Brace yourself for a lot of conversation centered around the debt ceiling, especially after Treasury Secretary Janet Yellen proclaimed on Sunday that, in her opinion (which is an important and informed one), this country would not be able to pay all of our bills by June 15 if Congress does not raise the debt ceiling. 

The deadline to have the debt ceiling raised is  June 1, and it’s a hard deadline, Yellen said on Meet the Press Sunday.

“And my assumption is that if the debt ceiling isn’t raised, there will be hard choices to make about what bills go unpaid.”
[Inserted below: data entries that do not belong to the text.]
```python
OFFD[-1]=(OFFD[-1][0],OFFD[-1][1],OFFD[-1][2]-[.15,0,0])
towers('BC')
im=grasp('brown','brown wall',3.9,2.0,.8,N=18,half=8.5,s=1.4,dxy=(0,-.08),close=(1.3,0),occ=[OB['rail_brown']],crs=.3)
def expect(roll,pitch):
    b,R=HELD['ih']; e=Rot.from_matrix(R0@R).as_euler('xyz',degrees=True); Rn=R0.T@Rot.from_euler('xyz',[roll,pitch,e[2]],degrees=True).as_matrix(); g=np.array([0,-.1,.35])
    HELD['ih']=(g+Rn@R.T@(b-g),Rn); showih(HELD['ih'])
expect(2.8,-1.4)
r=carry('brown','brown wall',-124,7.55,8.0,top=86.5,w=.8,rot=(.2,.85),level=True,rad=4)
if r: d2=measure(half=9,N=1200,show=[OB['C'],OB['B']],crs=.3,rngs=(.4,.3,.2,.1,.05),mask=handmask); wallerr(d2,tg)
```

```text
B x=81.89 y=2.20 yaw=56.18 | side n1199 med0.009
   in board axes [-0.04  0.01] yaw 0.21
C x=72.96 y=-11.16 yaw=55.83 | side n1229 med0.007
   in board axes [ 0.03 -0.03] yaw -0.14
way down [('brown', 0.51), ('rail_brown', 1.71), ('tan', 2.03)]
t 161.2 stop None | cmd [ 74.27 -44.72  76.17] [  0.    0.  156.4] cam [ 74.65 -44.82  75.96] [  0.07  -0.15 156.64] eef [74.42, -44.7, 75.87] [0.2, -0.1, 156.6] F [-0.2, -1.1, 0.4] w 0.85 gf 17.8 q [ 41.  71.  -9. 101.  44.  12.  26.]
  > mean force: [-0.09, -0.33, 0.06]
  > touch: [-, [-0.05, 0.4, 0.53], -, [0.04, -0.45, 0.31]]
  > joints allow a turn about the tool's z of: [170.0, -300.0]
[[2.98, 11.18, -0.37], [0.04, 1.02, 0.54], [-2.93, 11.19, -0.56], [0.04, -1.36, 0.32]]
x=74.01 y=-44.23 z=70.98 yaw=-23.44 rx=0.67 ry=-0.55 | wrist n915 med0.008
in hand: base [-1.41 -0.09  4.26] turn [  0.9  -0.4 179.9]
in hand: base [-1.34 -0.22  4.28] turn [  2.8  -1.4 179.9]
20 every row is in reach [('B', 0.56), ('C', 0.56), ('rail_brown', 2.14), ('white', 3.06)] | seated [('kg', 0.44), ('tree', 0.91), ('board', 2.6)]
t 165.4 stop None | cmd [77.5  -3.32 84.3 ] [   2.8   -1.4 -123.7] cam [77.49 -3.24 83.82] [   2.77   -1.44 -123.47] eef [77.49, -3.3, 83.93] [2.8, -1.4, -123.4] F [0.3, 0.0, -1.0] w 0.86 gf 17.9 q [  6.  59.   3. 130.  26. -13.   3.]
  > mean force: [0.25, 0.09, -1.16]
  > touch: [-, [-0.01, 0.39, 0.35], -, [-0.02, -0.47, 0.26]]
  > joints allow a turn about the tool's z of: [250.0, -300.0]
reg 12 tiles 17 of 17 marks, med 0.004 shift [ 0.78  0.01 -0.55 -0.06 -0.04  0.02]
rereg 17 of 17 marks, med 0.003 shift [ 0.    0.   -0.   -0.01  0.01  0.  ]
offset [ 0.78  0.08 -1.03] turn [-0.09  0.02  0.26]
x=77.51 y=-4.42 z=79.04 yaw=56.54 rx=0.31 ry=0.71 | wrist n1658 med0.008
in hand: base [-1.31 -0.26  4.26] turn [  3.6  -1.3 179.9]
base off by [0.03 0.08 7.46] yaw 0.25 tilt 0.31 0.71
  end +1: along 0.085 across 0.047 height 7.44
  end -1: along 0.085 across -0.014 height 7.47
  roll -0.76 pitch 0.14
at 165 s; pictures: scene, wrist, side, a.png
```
No shock that Joe Biden is spending most of his time pre-blaming Republicans, and when he’s not doing that, he’s been having less than fruitful meetings and negotiations with House Speaker Kevin McCarthy and his team. The current borrowing limit stands at an absolutely staggering $31 trillion. It has to go up in order for the government to pay its bills. 

This is a negotiation — and Republicans control the House, so they will want something, and what they want are steep spending cuts by Democrats.  Meanwhile, Dems and progressives want Republicans to agree on tax increases for the wealthy. 

The situation is dire, Yellen said. 

“I would say we are focused on raising the debt ceiling and there will be hard choices if that doesn’t occur. There can be no acceptable outcomes if the debt ceiling isn’t raised, regardless of what decisions we make.”